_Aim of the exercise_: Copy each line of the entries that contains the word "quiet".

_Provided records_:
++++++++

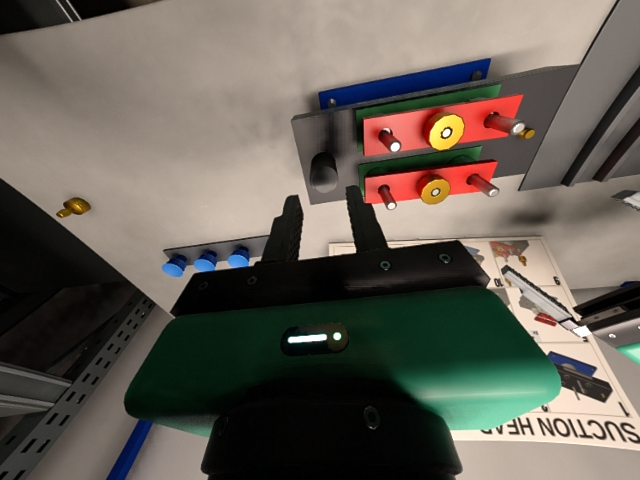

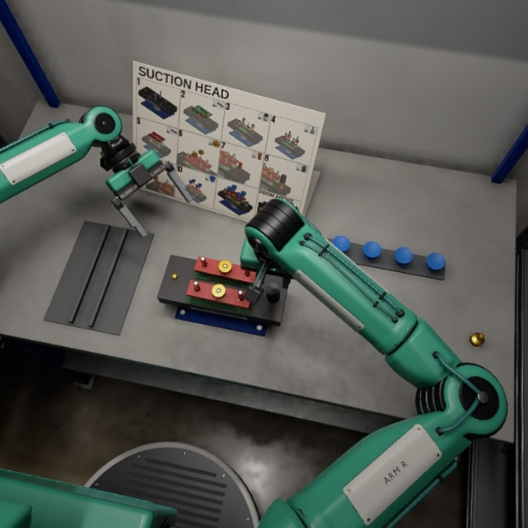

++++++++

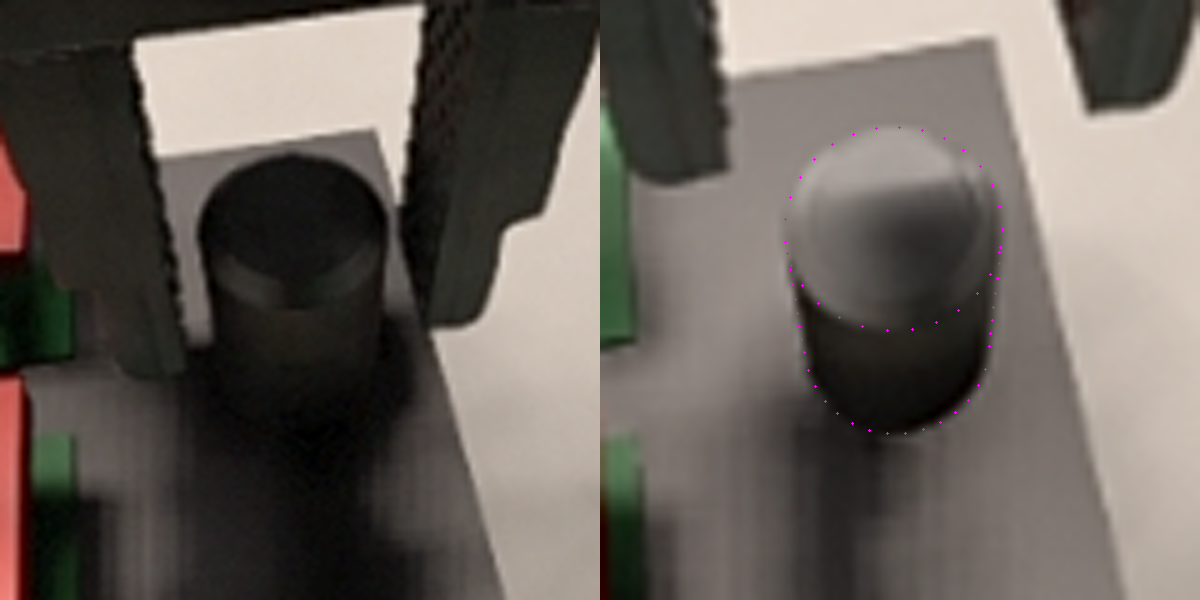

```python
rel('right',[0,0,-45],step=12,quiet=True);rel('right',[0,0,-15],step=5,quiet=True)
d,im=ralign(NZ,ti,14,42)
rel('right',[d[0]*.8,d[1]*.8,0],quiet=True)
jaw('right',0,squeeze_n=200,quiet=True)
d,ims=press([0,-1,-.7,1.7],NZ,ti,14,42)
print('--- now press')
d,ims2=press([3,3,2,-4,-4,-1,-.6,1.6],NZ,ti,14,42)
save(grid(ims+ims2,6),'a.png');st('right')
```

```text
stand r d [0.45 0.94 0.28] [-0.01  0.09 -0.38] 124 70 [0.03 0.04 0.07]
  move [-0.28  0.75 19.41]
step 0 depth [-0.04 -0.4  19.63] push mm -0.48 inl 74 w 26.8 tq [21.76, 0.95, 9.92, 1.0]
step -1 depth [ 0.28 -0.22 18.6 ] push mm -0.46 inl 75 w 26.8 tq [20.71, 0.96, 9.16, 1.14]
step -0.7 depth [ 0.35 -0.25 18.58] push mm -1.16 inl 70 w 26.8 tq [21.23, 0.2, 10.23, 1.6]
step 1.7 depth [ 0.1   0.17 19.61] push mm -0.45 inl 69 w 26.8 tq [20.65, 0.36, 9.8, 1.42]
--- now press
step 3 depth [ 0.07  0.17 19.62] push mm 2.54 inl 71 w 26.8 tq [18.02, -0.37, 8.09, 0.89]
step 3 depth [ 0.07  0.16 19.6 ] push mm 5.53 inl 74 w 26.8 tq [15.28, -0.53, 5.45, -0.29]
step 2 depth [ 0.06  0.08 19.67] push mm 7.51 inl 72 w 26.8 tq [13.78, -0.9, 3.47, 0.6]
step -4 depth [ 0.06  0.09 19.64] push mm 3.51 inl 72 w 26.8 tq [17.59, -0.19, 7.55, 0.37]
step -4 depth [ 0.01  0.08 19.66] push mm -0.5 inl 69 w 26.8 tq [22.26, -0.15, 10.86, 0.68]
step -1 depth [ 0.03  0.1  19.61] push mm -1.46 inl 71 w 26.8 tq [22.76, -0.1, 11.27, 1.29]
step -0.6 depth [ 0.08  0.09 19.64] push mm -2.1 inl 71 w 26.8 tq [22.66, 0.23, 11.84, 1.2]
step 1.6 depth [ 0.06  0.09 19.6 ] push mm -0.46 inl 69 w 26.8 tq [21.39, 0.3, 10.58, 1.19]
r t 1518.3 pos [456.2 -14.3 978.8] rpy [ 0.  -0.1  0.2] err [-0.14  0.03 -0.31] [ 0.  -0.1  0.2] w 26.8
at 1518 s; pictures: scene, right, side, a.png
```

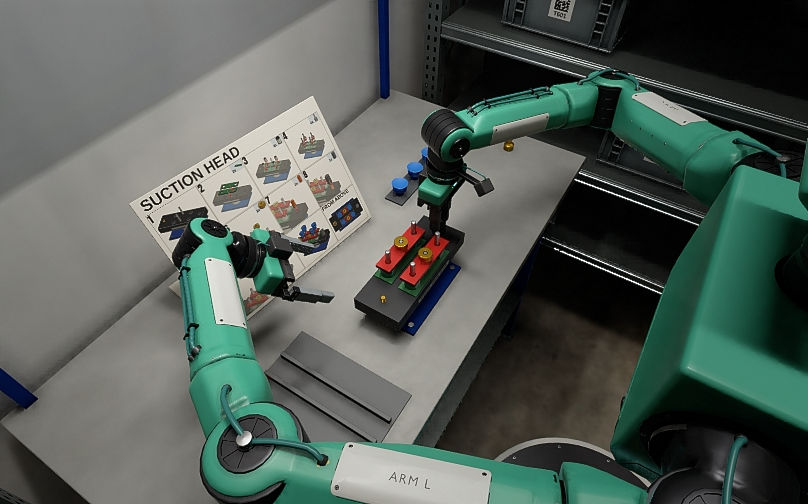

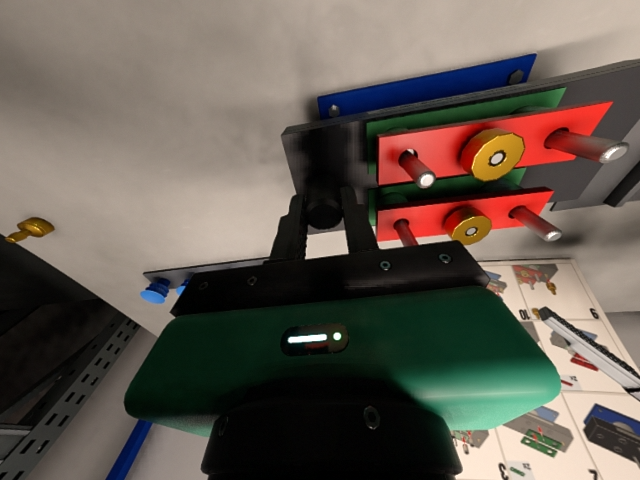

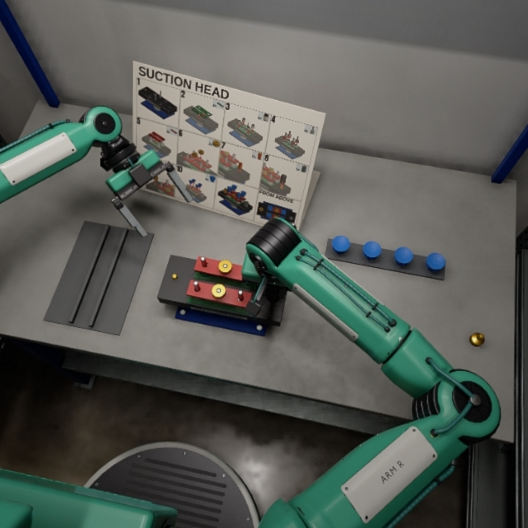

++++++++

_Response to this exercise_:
rel('right',[0,0,-45],step=12,quiet=True);rel('right',[0,0,-15],step=5,quiet=True)
rel('right',[d[0]*.8,d[1]*.8,0],quiet=True)
jaw('right',0,squeeze_n=200,quiet=True)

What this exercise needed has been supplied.